Unbounded randomness from uncharacterized sources

Randomness is a central feature of quantum mechanics and an invaluable resource for both classical and quantum technologies. Commonly, in Device-Independent and Semi-Device-Independent scenarios, randomness is certified using projective measurements, and its amount is bounded by the quantum system's dimension. Here, we propose a Source-Device-Independent protocol, based on Positive Operator Valued Measurement (POVM), which can arbitrarily increase the number of certified bits for any fixed dimension. Additionally, the proposed protocol doesn't require an initial seed and active basis switching, simplifying its experimental implementation and increasing the generation rates. A tight lower-bound on the quantum conditional min-entropy is derived using only the POVM structure and the experimental expectation values, taking into account the quantum side-information. For symmetric POVM on the Bloch sphere, we derive closed-form analytical bounds.

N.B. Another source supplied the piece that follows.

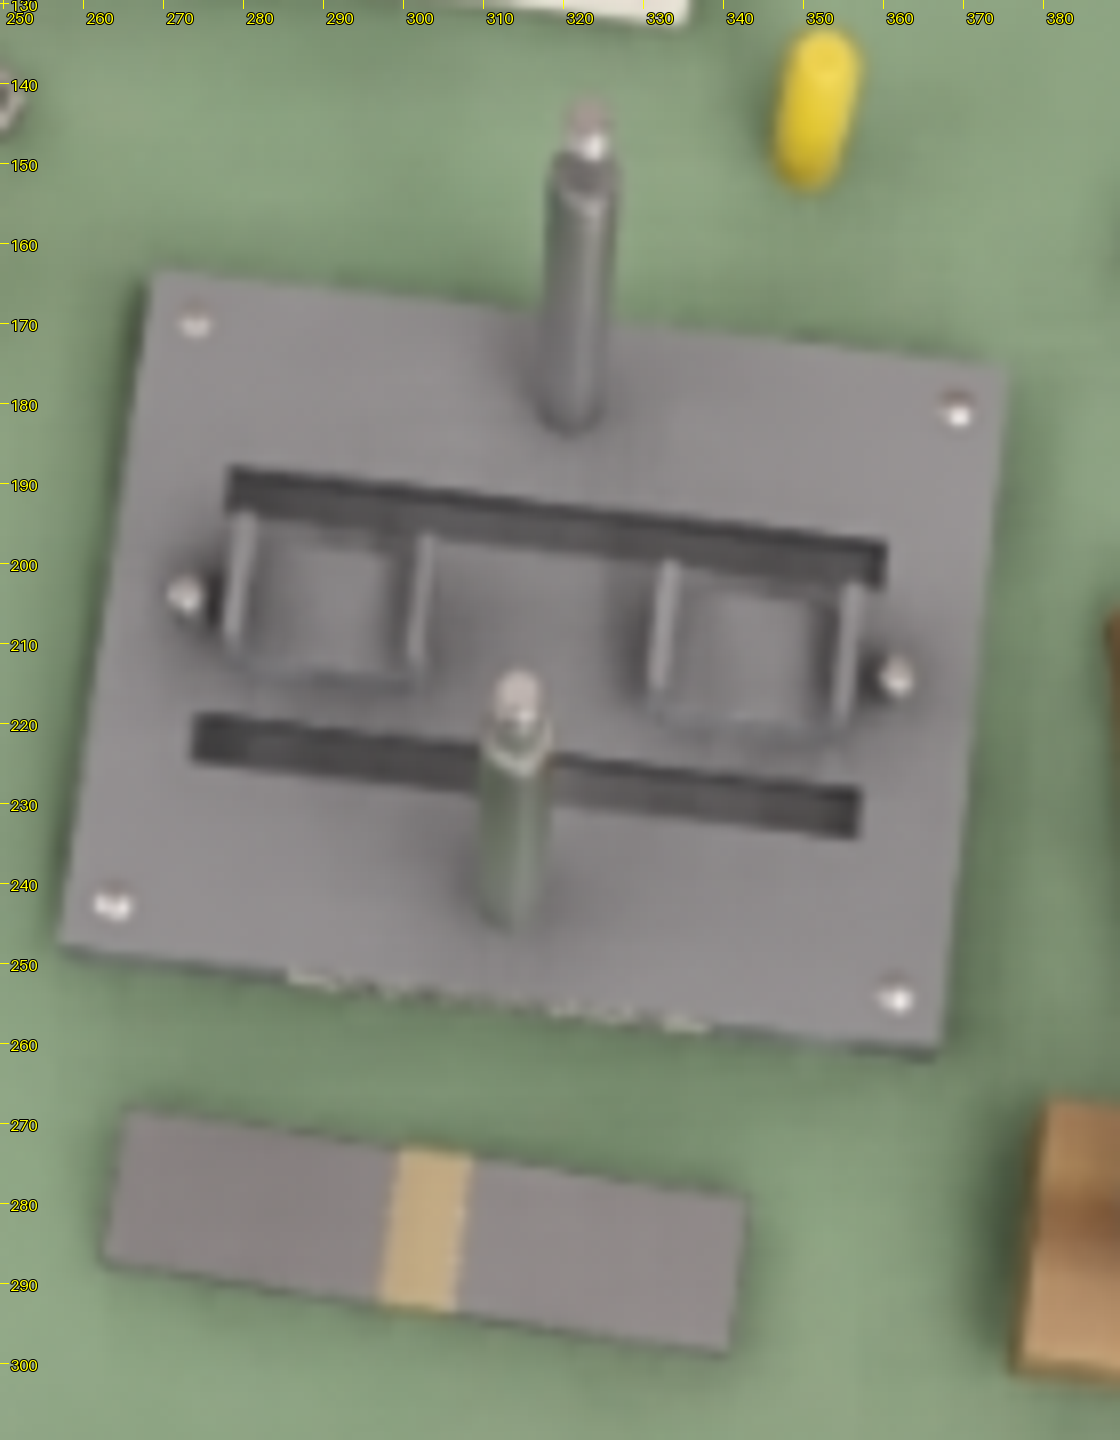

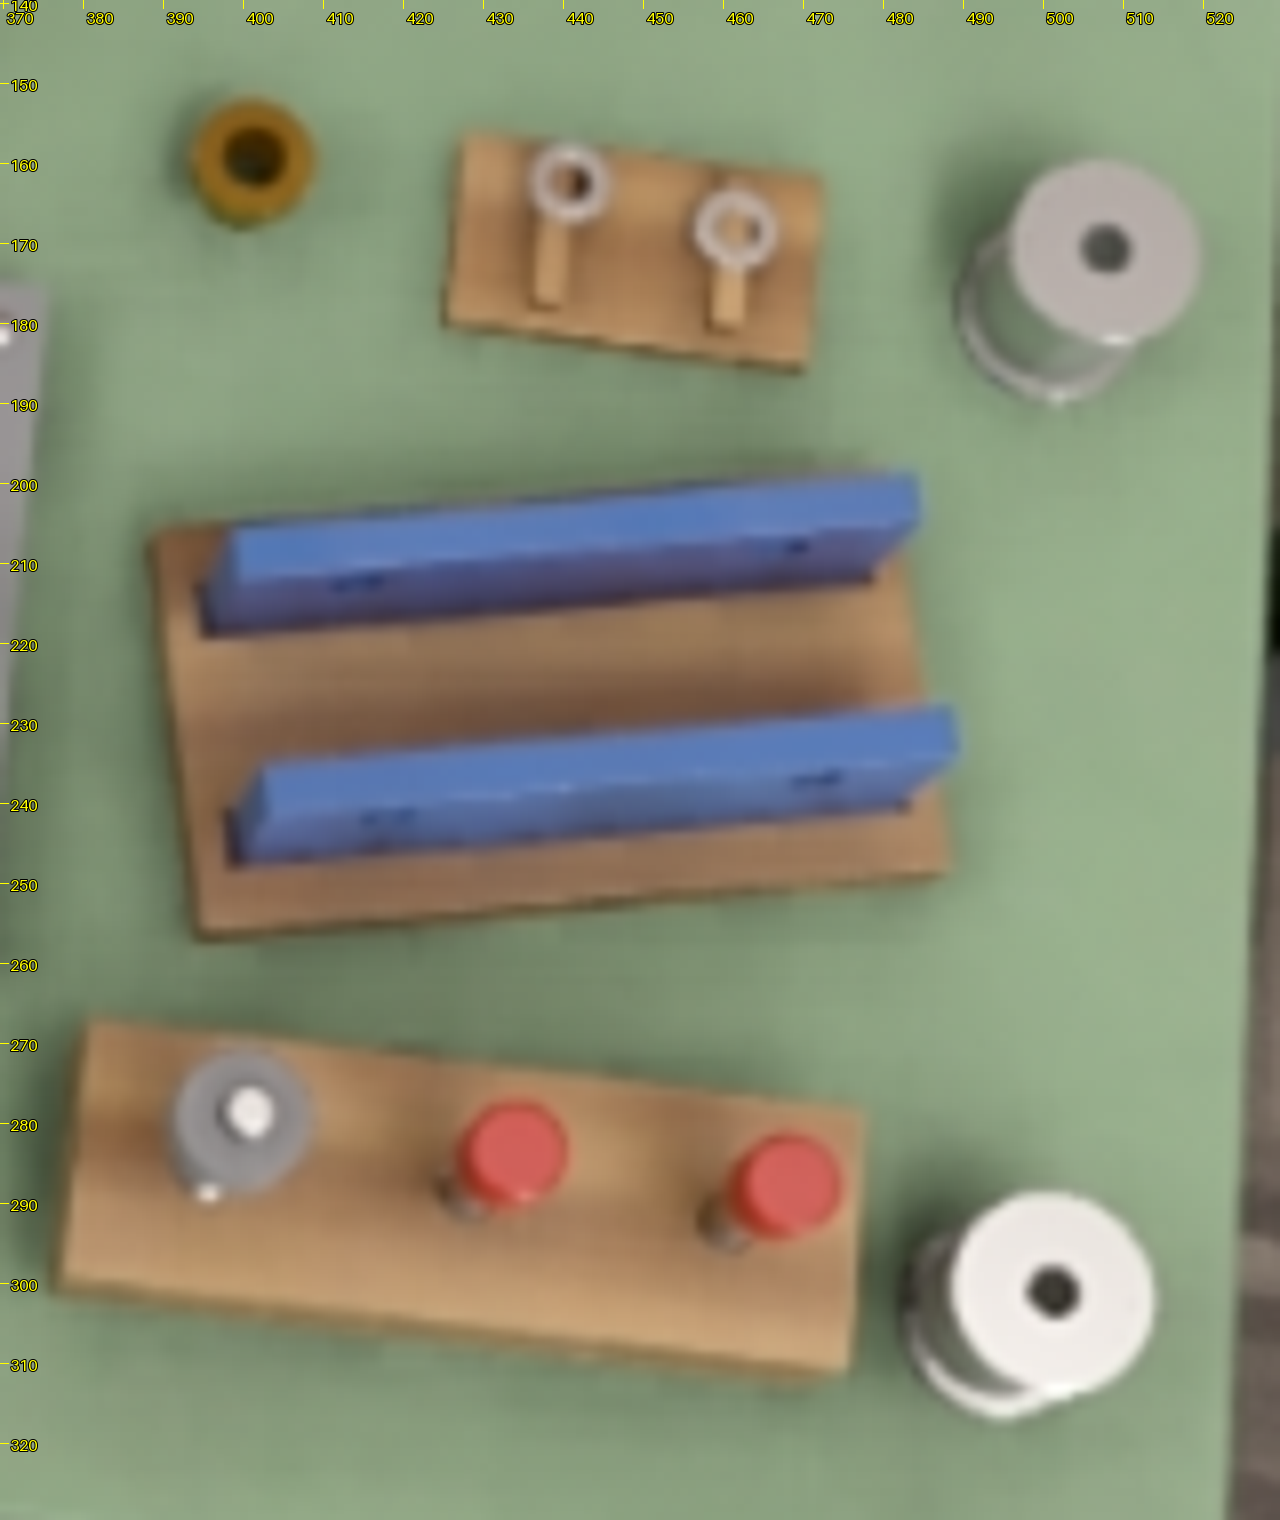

Finally, we experimentally demonstrate our method with a compact and simple photonic setup that employs polarization-encoded qubits and POVM up to 6 outcomes.The laws of quantum mechanics allow for the generation of genuine random numbers, but quantum random number generation schemes need additional assumptions on the sources and detection to ensure the security and their generation is limited by the system's dimension. The authors propose and experimentally demonstrate a quantum random number generation scheme based on positive operator valued measurements, lifting the requirement of a trusted source which can arbitrarily increase the number of certified bits for any dimension.